その時のニュースの内容、他の商品ではどうなのか、感染症予防への効果について紹介します。

ニュース記事と所感

ウイルスプロテクターでやけど相次ぐ 消費者庁「使用中止を」
消費者庁によると、この商品は中国製で、金沢市の「ダイトクコーポレーション」が1月25日から販売。

千葉県で幼児の胸の皮膚が化学熱傷でただれ重傷を負うなど、今月6日以降、6件の事故情報が寄せられた。既に国内で70万個以上、販売されており、厚生労働省が同社に自主回収を指導する予定。

首から下げたプレートの中に、漂白剤に使われる次亜塩素酸ナトリウムの錠剤が不織布に包まれており、汗に触れると成分が溶け出し、皮膚に刺激を与えるとみられる。

使用から数時間後に症状が出るのが特徴で、消費者庁は、商品に触れて皮膚が赤くなったらぬるま湯でしっかり洗い流し、皮膚科で診察を受けるよう呼び掛けている。〔共同〕

日経から転載

う~ん。なぜ次亜塩素酸ナトリウムを不織布で包んでそれで大丈夫だと思ったのか・・・。

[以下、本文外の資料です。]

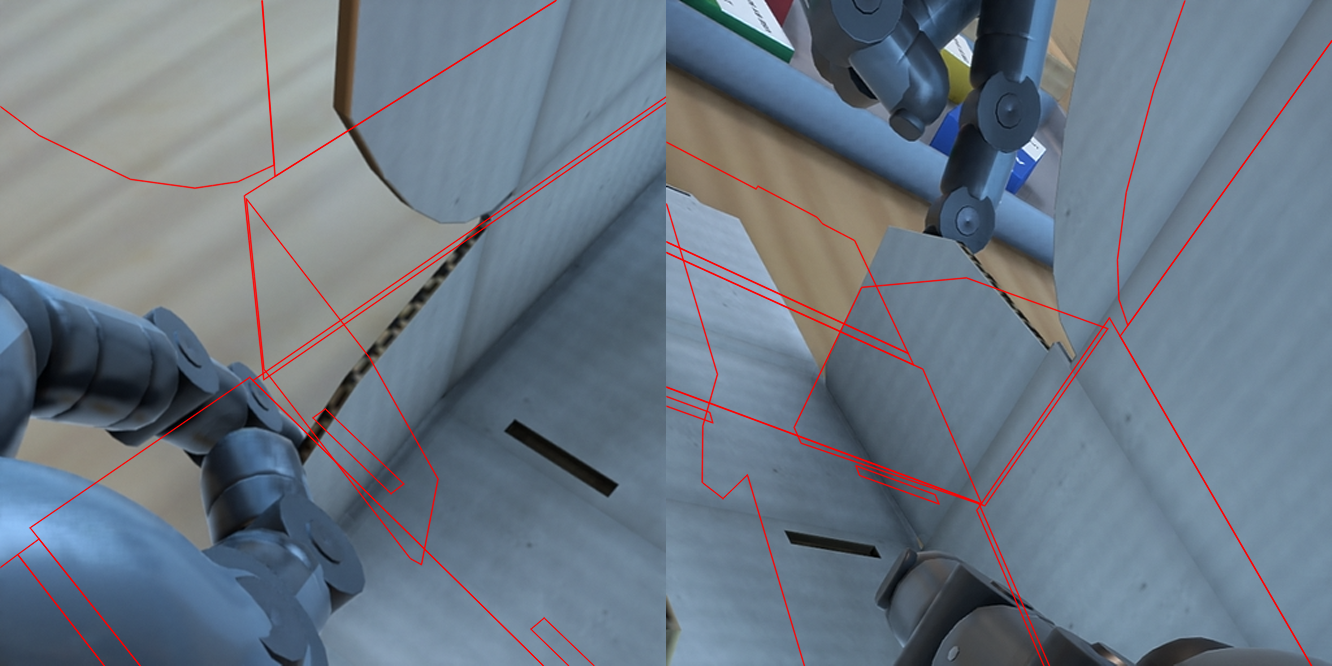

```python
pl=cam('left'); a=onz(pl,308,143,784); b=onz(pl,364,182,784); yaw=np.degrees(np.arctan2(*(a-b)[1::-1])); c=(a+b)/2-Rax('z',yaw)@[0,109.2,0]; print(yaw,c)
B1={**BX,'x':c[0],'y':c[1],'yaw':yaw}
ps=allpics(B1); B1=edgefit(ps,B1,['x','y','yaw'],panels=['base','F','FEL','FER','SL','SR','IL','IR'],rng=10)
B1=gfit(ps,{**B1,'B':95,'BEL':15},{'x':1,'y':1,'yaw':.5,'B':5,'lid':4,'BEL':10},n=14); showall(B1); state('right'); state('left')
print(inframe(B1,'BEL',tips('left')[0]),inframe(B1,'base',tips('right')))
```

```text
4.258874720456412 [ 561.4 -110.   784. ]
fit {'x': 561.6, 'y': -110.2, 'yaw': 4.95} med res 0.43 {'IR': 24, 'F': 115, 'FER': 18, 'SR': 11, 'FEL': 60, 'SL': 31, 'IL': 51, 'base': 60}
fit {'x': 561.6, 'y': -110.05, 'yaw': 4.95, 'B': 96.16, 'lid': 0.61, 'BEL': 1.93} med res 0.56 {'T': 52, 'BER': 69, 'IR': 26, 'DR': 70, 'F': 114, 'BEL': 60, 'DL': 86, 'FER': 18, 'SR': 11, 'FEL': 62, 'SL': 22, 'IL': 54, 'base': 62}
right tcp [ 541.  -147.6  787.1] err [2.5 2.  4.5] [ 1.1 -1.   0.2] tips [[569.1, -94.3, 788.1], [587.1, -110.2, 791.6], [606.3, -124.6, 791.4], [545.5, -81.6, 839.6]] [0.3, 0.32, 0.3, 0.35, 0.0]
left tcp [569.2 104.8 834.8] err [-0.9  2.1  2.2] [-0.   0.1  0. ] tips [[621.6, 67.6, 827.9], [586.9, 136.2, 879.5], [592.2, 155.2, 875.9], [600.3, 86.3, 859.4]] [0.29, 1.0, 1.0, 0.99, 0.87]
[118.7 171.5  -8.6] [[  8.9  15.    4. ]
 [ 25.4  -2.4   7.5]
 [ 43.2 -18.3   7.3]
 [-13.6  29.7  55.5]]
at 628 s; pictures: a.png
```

汗や水分で溶けて化学熱傷を起こす危険性があることは容易に想像できます。口の開いたカビキラーやキッチンハイターを首にぶら下げているようなものです。

他の同じような商品ではどうなのか

ウイルスプロテクターと同じような商品はいくつか発売されています。

このウイルスプロテクターのニュースを見るまではすっかり忘れていたのですが、ニュースを見た時に「あれっ?この前医薬品卸からこんなヤツ紹介されたなぁ」なんて思い出して、もらったパンフレットを見てみたら、紹介された物の商品名は「ウイルスブロッカー」で、成分は「二酸化塩素」でした。

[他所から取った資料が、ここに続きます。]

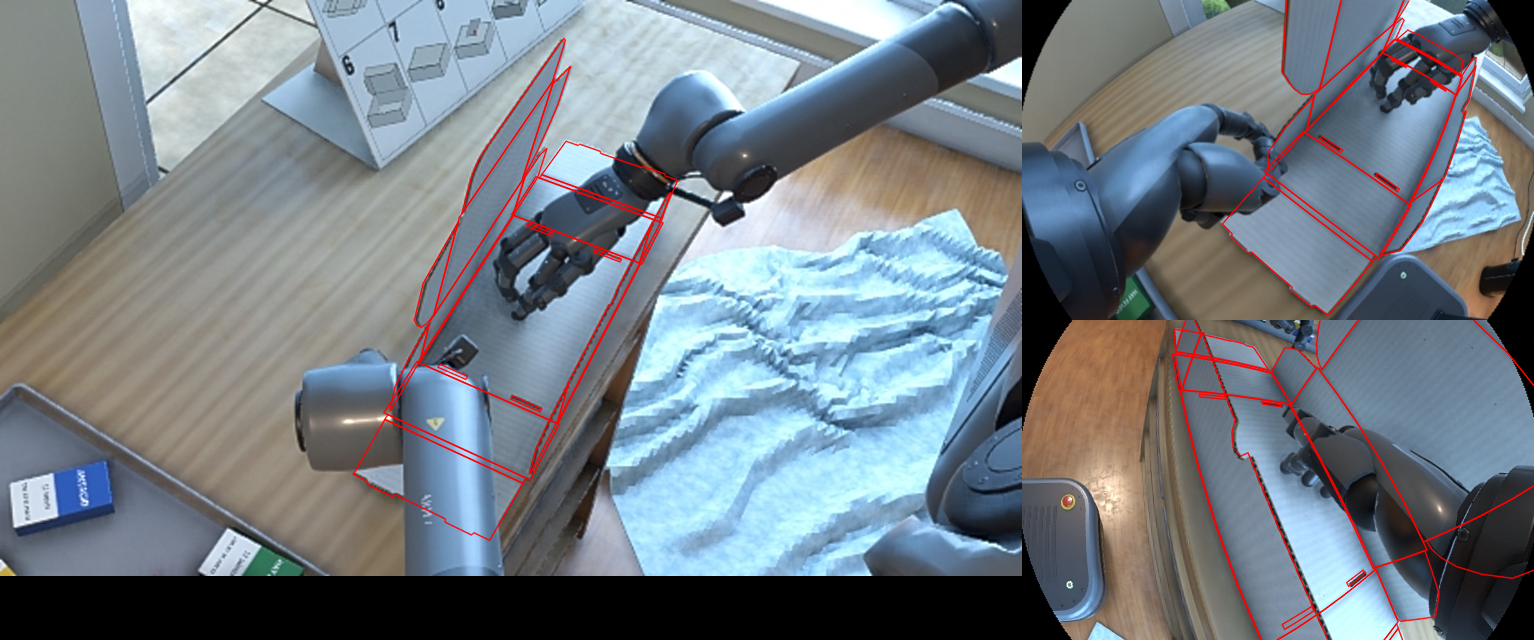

紹介された時は、患者との距離感が近い医師や看護師が使うとインフルエンザなどの予防に良さそうだと思ったのですが、ウイルスプロテクターのニュースを見てウイルスブロッカーの主成分である二酸化塩素の効果や安全性はどうなんだろうかと調べました。

二酸化塩素を徹底調査

ウイルスブロッカーのメーカーのウェブサイトやクレペリンの商品名で多くの二酸化塩素の商品を発売している正露丸でお馴染みの大幸薬品のウェブサイトを見てみます。

当たり前ですがどちらも二酸化塩素は安心安全としています。

二酸化塩素がウイルスに効果があるのは、二酸化塩素に酸化作用があってウイルスを失活させる作用があるとのことです。その一方で肌への刺激性、漂白作用、PHの変化は無いと主張されています。

タミフルなどのウイルスに効く薬が安全に服用できるのは、「選択毒性」と言って人間は持っていないけどウイルスが持っている特徴に向けて薬が作用するためです。

ところが二酸化塩素の場合は、二酸化塩素の酸化作用によって効果が得られるわけですから当然人間の肌も酸化する恐れがあります。

アンチエイジング、美肌用の化粧品では、二酸化塩素とは逆の「抗酸化作用」がある薬品を使用するわけですから、二酸化塩素に長時間さらさることで肌荒れや老化となる可能性があります。

感染症予防は手洗いとうがい

感染症対策には手洗いとうがいしかありません。

https://industrial-pharmacist.com/?p=310

まとめ

首にぶらさげるウイルス除去剤は、その成分を問わず使用は避けた方がよさそうです。二酸化塩素を主成分とする商品はウイルスに対する効果はあるのでしょうが、長期間にわたって二酸化塩素にさらされると美肌とは逆の作用となるでしょう。

感染症予防にはこのような商品は使用せずに手洗いとうがいが一番です。